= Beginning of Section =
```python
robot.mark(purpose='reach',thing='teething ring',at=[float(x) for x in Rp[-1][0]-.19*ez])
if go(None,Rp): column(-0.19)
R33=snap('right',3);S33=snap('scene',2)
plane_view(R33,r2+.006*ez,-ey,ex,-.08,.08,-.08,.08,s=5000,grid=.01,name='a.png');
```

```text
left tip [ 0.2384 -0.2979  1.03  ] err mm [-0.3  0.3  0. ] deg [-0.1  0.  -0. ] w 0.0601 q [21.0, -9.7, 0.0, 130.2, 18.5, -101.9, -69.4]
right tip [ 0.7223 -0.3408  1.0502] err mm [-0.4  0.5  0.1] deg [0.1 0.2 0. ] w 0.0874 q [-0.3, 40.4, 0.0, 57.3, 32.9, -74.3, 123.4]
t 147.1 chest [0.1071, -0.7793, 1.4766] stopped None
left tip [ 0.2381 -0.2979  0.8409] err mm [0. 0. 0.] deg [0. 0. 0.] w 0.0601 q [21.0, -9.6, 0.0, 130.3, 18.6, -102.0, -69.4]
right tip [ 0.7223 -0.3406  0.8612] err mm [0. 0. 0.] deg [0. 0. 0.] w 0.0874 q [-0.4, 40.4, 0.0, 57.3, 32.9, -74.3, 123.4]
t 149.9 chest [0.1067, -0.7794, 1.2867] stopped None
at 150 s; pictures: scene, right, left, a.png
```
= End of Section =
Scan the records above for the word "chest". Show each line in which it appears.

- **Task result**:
t 147.1 chest [0.1071, -0.7793, 1.4766] stopped None
t 149.9 chest [0.1067, -0.7794, 1.2867] stopped None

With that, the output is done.